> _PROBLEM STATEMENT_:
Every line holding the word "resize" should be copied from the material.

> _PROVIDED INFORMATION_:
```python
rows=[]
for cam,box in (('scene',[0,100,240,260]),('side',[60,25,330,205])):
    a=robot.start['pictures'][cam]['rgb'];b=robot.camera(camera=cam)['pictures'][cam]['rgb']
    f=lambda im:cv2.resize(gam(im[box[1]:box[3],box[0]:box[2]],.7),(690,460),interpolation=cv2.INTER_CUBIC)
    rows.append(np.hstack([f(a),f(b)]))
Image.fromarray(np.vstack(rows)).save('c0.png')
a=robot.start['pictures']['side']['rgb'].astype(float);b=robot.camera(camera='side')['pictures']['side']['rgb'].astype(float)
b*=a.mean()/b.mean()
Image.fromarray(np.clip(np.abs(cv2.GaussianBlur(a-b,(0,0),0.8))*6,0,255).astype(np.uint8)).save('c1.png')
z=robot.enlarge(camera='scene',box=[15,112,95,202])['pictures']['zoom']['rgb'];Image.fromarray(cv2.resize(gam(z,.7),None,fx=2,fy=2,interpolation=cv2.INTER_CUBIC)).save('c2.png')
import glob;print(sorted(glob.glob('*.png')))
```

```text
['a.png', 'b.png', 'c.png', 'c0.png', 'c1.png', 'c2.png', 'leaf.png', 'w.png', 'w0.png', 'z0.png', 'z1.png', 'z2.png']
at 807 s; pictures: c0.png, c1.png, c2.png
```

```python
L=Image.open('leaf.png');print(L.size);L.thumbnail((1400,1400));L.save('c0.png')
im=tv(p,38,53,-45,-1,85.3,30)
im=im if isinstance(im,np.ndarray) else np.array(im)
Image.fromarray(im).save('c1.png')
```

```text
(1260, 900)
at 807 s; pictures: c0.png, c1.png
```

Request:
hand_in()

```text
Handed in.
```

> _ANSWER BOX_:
    f=lambda im:cv2.resize(gam(im[box[1]:box[3],box[0]:box[2]],.7),(690,460),interpolation=cv2.INTER_CUBIC)
z=robot.enlarge(camera='scene',box=[15,112,95,202])['pictures']['zoom']['rgb'];Image.fromarray(cv2.resize(gam(z,.7),None,fx=2,fy=2,interpolation=cv2.INTER_CUBIC)).save('c2.png')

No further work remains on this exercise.